Football has embraced larger squad rotations and more substitutions in game (since covid) which has increased game intensity (despite total distance running being similar - fig a). The aim to preserve game intensity is because we’ve learnt that you need to create something worth recovering from in the first instance. Meaning, if you win the exchanges e.g. first to the ball, you likely win the game. “Create something worth recovering from” was GB hockey womens gold medal winning mantra. Another example, Rasmus’ bomb squad changed the physical/time demands of a forward in rugby union.

The shift to the more explosive dominant exchange winning team player reflects the broader issue. The solution is not only to attempt to prepare athletes for the increasing demands of the game, but also to make sure we adapt the game to the actual capacities of athletes. It is no longer a starting team game but a contribution of intensity across the squad.
I think the very best sports coaches and interdisciplinary teams are starting to understand this and adapt i.e rotation is a deliberate strategy to spread minutes/work, challenging the ‘starting 11 culture’, and understanding the impact of tactics like a high press... but they can only do so much depending on rule limits e.g. only 6 subs. Ultimately, S&C needs to keep pace and operate within a systems level framework if ‘robustness’ is something we yap about. S&C plays a critical role in bridging the gap between the demands imposed by technical and tactical considerations and help navigate what is realistic given the capacities of individual athletes.
Across populations likely these priorities shift. I’ve said this before about research looking into risk factors, but it doesn’t scale very well across populations and individuals.

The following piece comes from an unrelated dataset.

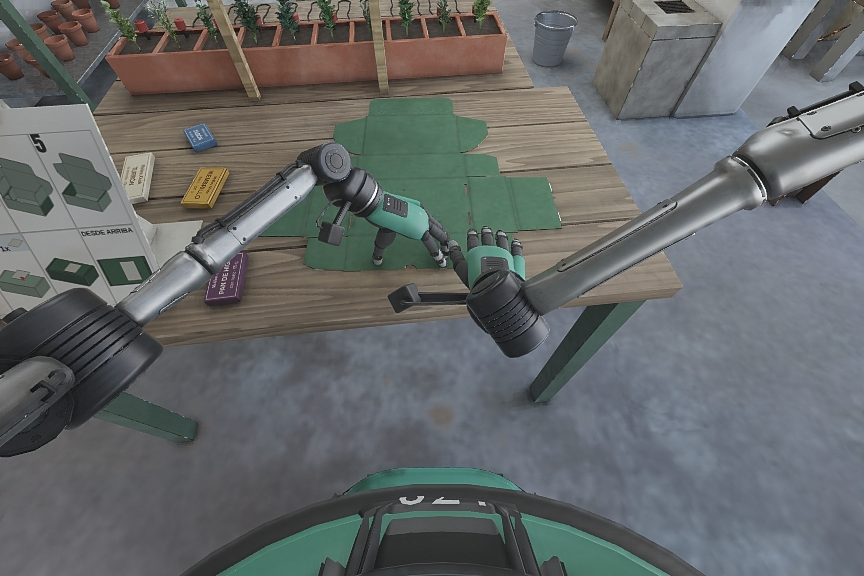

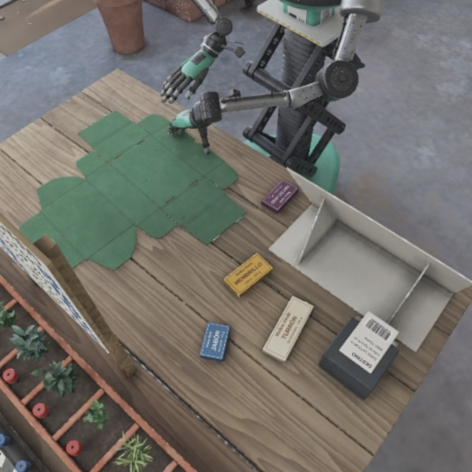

If we were to generalise tho. For players at the highest level, hamstring strength, RSA, and chronic sprint exposure all matter of course, but currently outpaced IMO in comparison to the demands dictated by tactical decisions and the evolving nature of the game. For youth athletes with high sport specific practice but low strength training age, building foundational strength qualities in the gym is probably a bigger piece of the puzzle. For weekend warriors, where training is an opportunity cost, improving on feet aerobic conditioning may be more beneficial than focusing on hamstring strength in isolation.
Everything matters, nothing matters.
The issue with this sort of conceptual stuff is that it needs to be useable. We still need hierarchies of importance in practice but the point is to challenge the traditional perspectives. I think a lot of the time we’re throwing out words for the sake of it. Are we truly making someone robust?
Identify critical components for the athlete’s role/context.
Develop redundancy in those systems (multiple tissues, energy systems, movement solutions, cognitive strategies). This is why GPP from an S&C influence should always be a thread IMO (and to actually train qualities appropriately, yes nordics can be a small piece).
Train under perturbation, simulate fatigue, game constraints, environmental variability. Research suggests you need the exposure.
Integrate tactical and technical constraints with your prep.
Monitor adaptation and readiness as robustness isn’t static or exists in a vacuum.